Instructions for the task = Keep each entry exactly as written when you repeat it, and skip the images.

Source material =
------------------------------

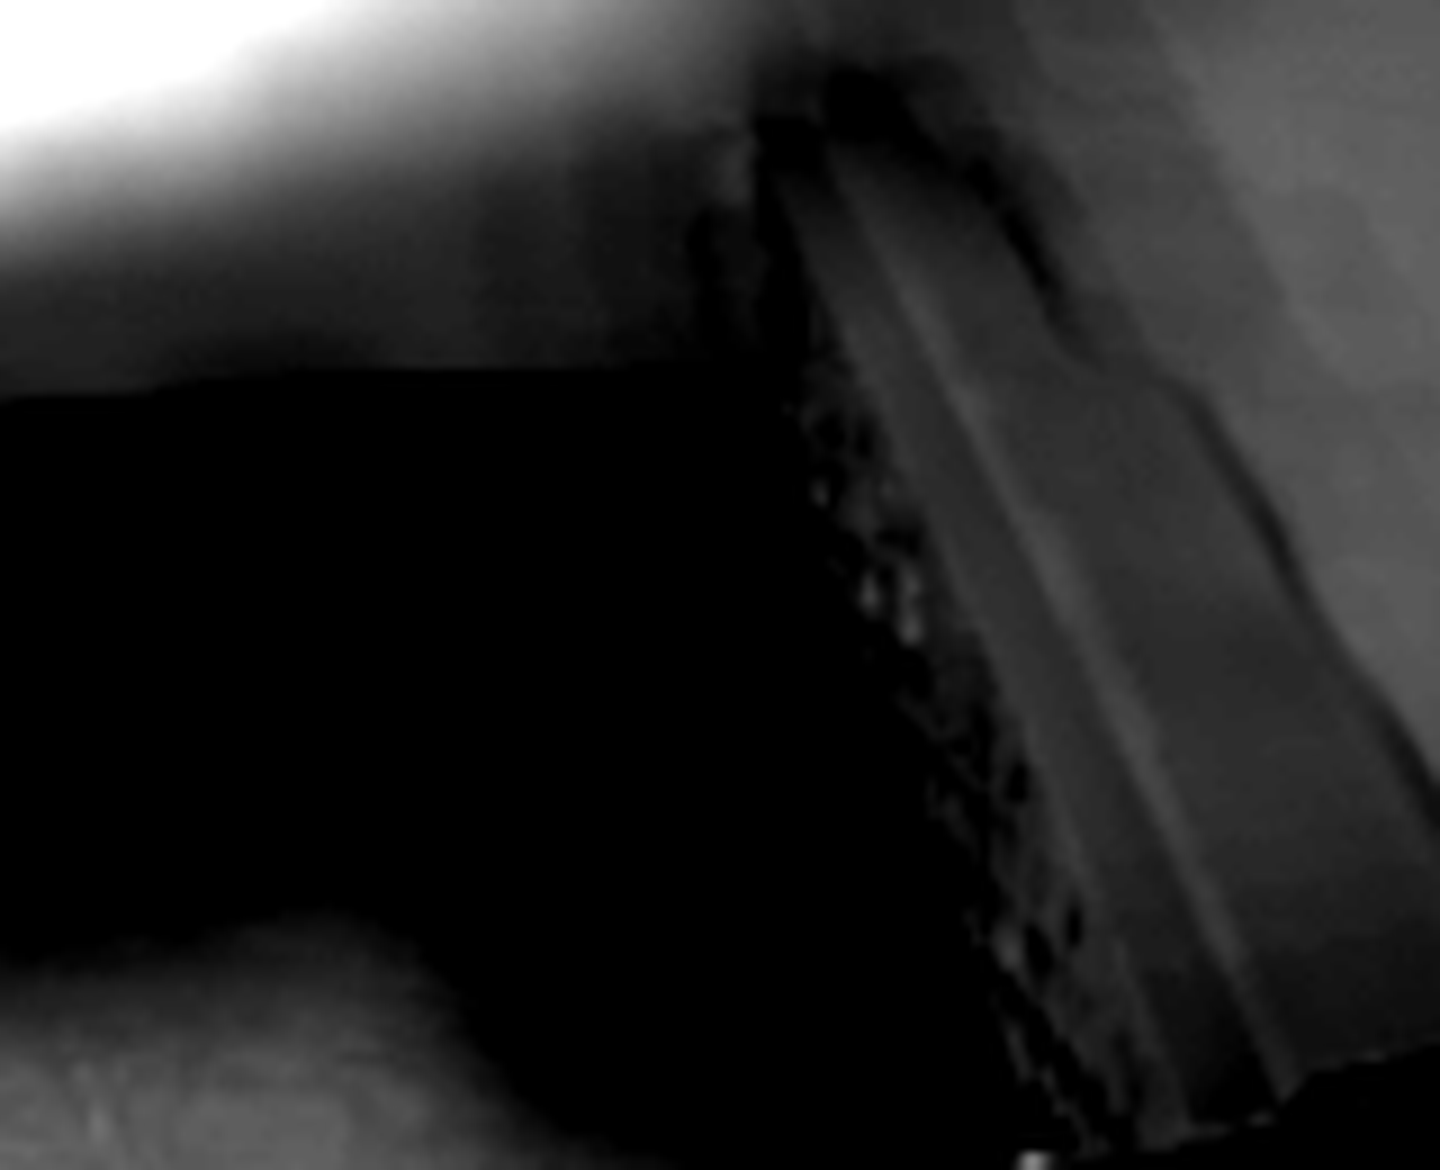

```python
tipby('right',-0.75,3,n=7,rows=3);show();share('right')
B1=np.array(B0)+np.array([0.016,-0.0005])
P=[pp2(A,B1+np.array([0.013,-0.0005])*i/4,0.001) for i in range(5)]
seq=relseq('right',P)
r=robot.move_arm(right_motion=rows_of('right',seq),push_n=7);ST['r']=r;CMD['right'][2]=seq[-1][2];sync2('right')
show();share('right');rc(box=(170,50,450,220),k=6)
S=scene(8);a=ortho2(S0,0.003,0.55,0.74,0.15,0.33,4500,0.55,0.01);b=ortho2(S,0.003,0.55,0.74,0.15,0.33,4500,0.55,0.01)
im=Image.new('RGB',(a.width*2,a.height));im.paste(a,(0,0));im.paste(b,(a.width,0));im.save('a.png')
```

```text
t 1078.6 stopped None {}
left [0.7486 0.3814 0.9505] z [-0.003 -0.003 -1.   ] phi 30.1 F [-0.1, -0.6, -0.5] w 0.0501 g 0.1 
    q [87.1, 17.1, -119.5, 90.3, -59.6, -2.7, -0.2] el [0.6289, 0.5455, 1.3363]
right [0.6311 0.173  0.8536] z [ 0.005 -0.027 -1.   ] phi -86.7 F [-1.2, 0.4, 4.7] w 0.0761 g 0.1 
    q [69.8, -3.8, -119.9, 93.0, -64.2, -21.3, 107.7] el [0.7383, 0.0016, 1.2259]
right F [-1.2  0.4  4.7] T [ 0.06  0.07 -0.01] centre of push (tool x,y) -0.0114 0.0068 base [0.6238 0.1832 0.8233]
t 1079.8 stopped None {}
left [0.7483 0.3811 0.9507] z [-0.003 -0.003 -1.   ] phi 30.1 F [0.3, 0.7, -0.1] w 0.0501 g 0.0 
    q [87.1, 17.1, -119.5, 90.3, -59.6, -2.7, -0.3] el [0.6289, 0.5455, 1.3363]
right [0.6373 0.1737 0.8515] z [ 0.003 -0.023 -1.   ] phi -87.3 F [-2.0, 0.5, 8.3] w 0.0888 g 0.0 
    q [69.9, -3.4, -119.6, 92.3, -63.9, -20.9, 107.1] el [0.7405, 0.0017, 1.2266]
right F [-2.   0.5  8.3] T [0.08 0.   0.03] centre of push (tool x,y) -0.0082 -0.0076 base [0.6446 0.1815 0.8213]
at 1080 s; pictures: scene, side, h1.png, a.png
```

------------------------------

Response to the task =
```python
tipby('right',-0.75,3,n=7,rows=3);show();share('right')
B1=np.array(B0)+np.array([0.016,-0.0005])
P=[pp2(A,B1+np.array([0.013,-0.0005])*i/4,0.001) for i in range(5)]
seq=relseq('right',P)
r=robot.move_arm(right_motion=rows_of('right',seq),push_n=7);ST['r']=r;CMD['right'][2]=seq[-1][2];sync2('right')
show();share('right');rc(box=(170,50,450,220),k=6)
S=scene(8);a=ortho2(S0,0.003,0.55,0.74,0.15,0.33,4500,0.55,0.01);b=ortho2(S,0.003,0.55,0.74,0.15,0.33,4500,0.55,0.01)
im=Image.new('RGB',(a.width*2,a.height));im.paste(a,(0,0));im.paste(b,(a.width,0));im.save('a.png')
```

```text
t 1078.6 stopped None {}
left [0.7486 0.3814 0.9505] z [-0.003 -0.003 -1.   ] phi 30.1 F [-0.1, -0.6, -0.5] w 0.0501 g 0.1 
    q [87.1, 17.1, -119.5, 90.3, -59.6, -2.7, -0.2] el [0.6289, 0.5455, 1.3363]
right [0.6311 0.173  0.8536] z [ 0.005 -0.027 -1.   ] phi -86.7 F [-1.2, 0.4, 4.7] w 0.0761 g 0.1 
    q [69.8, -3.8, -119.9, 93.0, -64.2, -21.3, 107.7] el [0.7383, 0.0016, 1.2259]
right F [-1.2  0.4  4.7] T [ 0.06  0.07 -0.01] centre of push (tool x,y) -0.0114 0.0068 base [0.6238 0.1832 0.8233]
t 1079.8 stopped None {}
left [0.7483 0.3811 0.9507] z [-0.003 -0.003 -1.   ] phi 30.1 F [0.3, 0.7, -0.1] w 0.0501 g 0.0 
    q [87.1, 17.1, -119.5, 90.3, -59.6, -2.7, -0.3] el [0.6289, 0.5455, 1.3363]
right [0.6373 0.1737 0.8515] z [ 0.003 -0.023 -1.   ] phi -87.3 F [-2.0, 0.5, 8.3] w 0.0888 g 0.0 
    q [69.9, -3.4, -119.6, 92.3, -63.9, -20.9, 107.1] el [0.7405, 0.0017, 1.2266]
right F [-2.   0.5  8.3] T [0.08 0.   0.03] centre of push (tool x,y) -0.0082 -0.0076 base [0.6446 0.1815 0.8213]
at 1080 s; pictures: scene, side, h1.png, a.png
```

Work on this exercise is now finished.